Notes Flashcards
Remember and understand concepts, and know how to solve problems
One of the most useful and commonly used graphical representations of data is
A histogram.
What does a histogram display?
Frequency, or number, of data points (often called observations) that fall within specified bins.
What are the advantages of histograms?
Allow us to quickly discern trends or patterns in a data set and are easy to construct using programs such as Excel
Key concepts of a histogram
On the horizontal axis, are a series of single values, each of which represents a bin, or range of possible values.
On the vertical axis, is the frequency of the observations in each bin.
By convention, Excel includes in the range the number represented by the bin label. For example, bin 1 includes all countries with oil consumption less than or equal to 1 million barrels per day (x<=1); bin 2 includes all countries with oil consumption greater than 1 but less than or equal to 2 million barrels per day (1
What impact do the bins have on that a histogram reveals about the underlying data?

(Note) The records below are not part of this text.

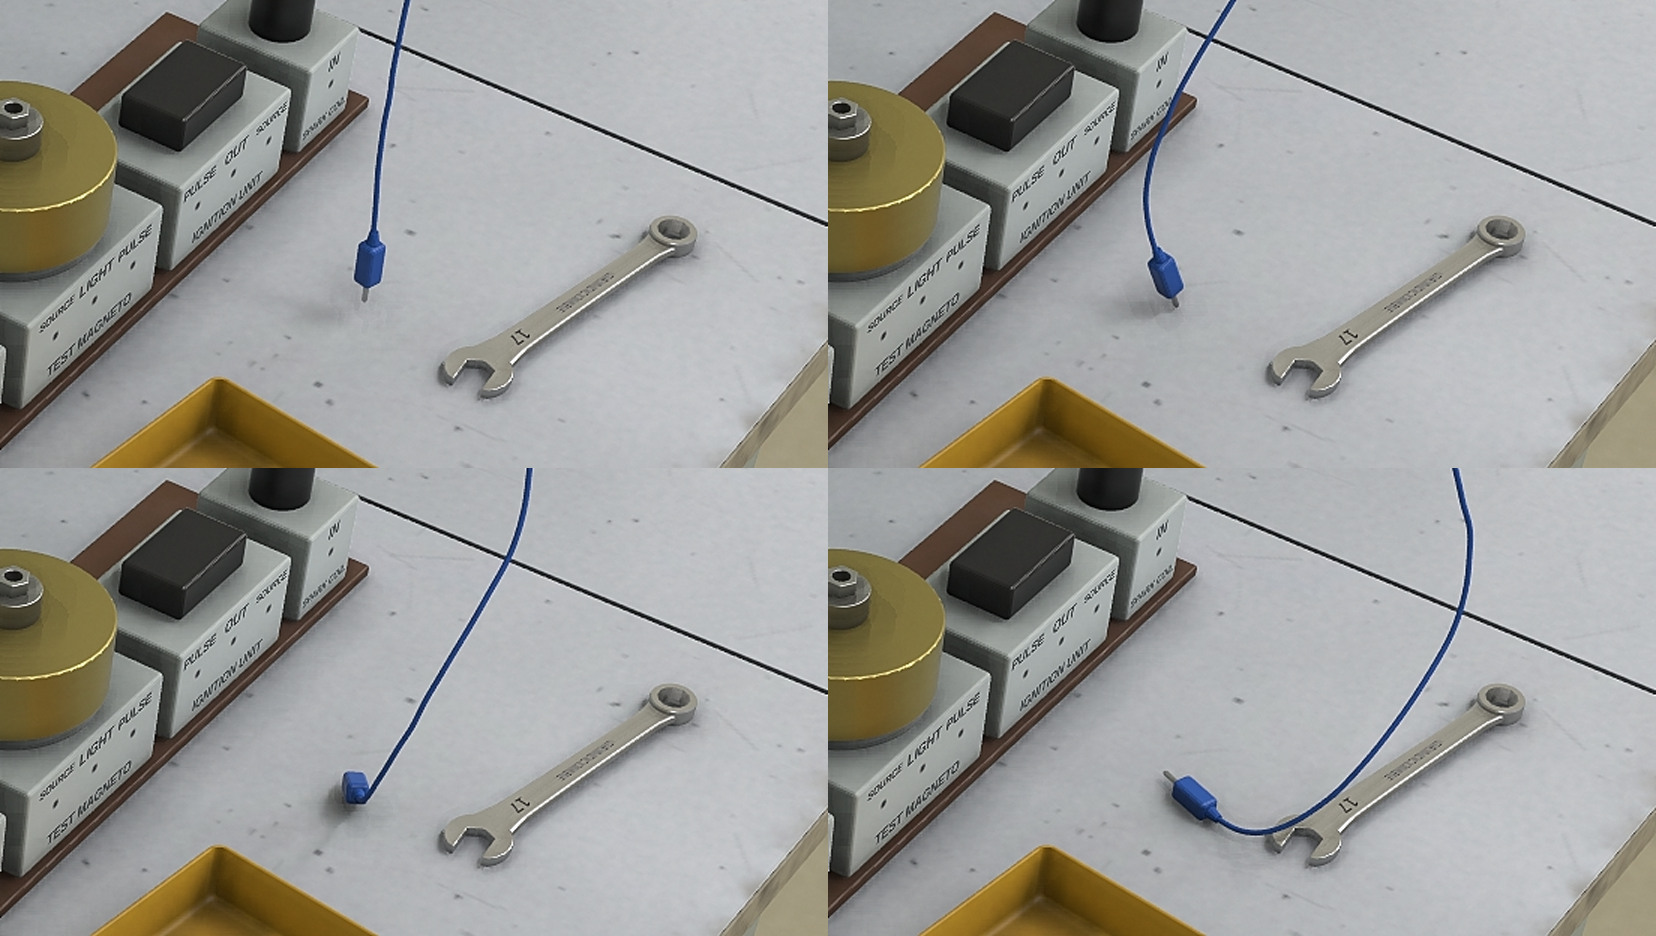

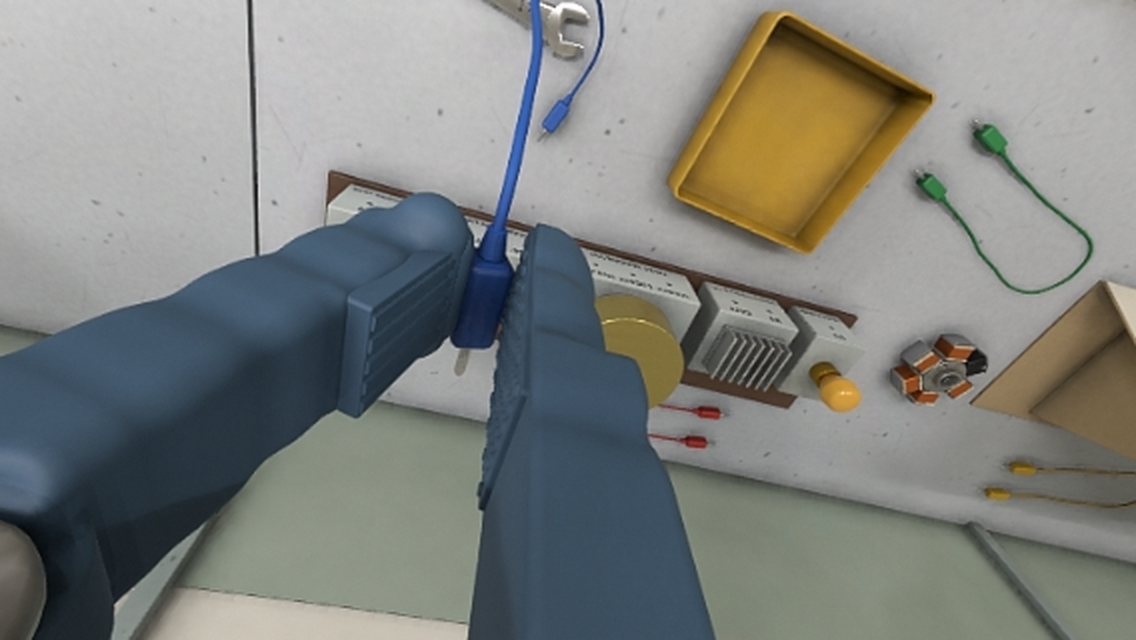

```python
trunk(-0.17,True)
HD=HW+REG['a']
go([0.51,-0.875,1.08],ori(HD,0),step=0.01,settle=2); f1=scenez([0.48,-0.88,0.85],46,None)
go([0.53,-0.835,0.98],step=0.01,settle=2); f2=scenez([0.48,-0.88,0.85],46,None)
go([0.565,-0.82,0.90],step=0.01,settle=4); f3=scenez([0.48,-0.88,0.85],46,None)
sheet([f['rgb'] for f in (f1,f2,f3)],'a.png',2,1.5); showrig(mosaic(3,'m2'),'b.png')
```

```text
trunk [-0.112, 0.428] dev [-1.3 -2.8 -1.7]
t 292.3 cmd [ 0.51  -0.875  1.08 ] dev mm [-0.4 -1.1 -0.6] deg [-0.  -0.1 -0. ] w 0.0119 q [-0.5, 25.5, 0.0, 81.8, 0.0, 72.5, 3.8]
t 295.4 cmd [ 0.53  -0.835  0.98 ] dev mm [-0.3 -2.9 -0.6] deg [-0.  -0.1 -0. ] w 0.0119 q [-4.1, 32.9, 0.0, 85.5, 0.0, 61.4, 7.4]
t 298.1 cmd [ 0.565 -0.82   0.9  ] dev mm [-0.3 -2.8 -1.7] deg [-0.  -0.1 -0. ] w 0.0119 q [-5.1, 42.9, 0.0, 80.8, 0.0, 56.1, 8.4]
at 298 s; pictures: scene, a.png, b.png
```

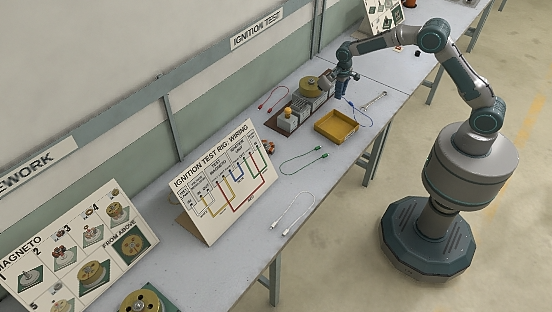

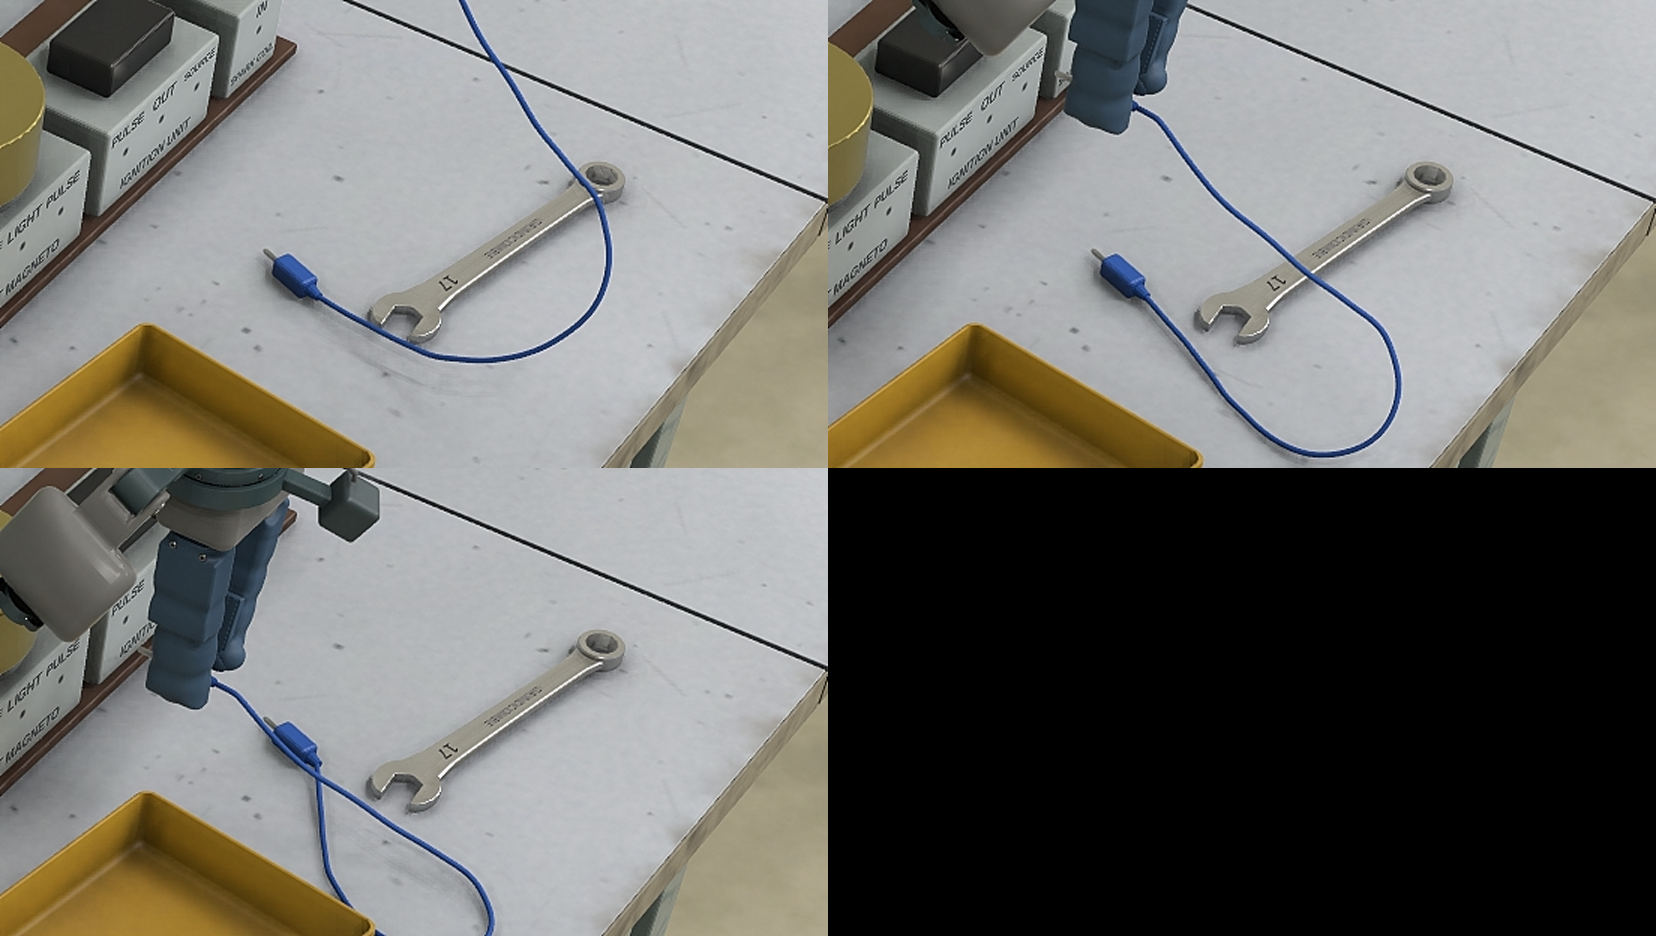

Using larger bins simplifies our graph, but provides less detail about the distribution. Large bins can prevent us from seeing interesting trends in the data.
Very small bins can create graphs that show such low frequencies that it can also be difficult to discern patterns.
What does it mean that the histogram is skewed?
It means that the histogram has a tail that extends out to one side. The tail is the part of a graph that appears long or “flattens”, and has bins with lower frequencies.
What does skewness measure?
The degree of asymmetry of a distribution.
Definition of “right-tailed” and “left-tailed”
If the right tail is longer, we say the distribution is skewed to the right or “right-tailed.”
If the left tail is longer, we say the distribution is skewed to the left or “left-tailed.”
Definition of outlier
Data points that fall far from the rest of the data.
Or
A data point is more than a specific distance below the lower quartile or above the upper quartile of a data set.
Or
A data point is less than Q1 - 1.5(IQR) or greater than Q3 + 1.5(IQR).
Why does outlier exist?
- An unusual but valid data point
- Data entry error
- Outlier was collected in a different manner / at a different time than the rest of the data
Three approaches to deal with outliers
- Leave it as is
- Change it to a corrected value
- Remove it from the data set (very rarely)
The lower quartile
Q1, the 25th percentile–by definition, 25% of all observations fall below Q1.
The upper quartile
Q3, the 75th percentile–by definition, 75% of all observations fall below Q3.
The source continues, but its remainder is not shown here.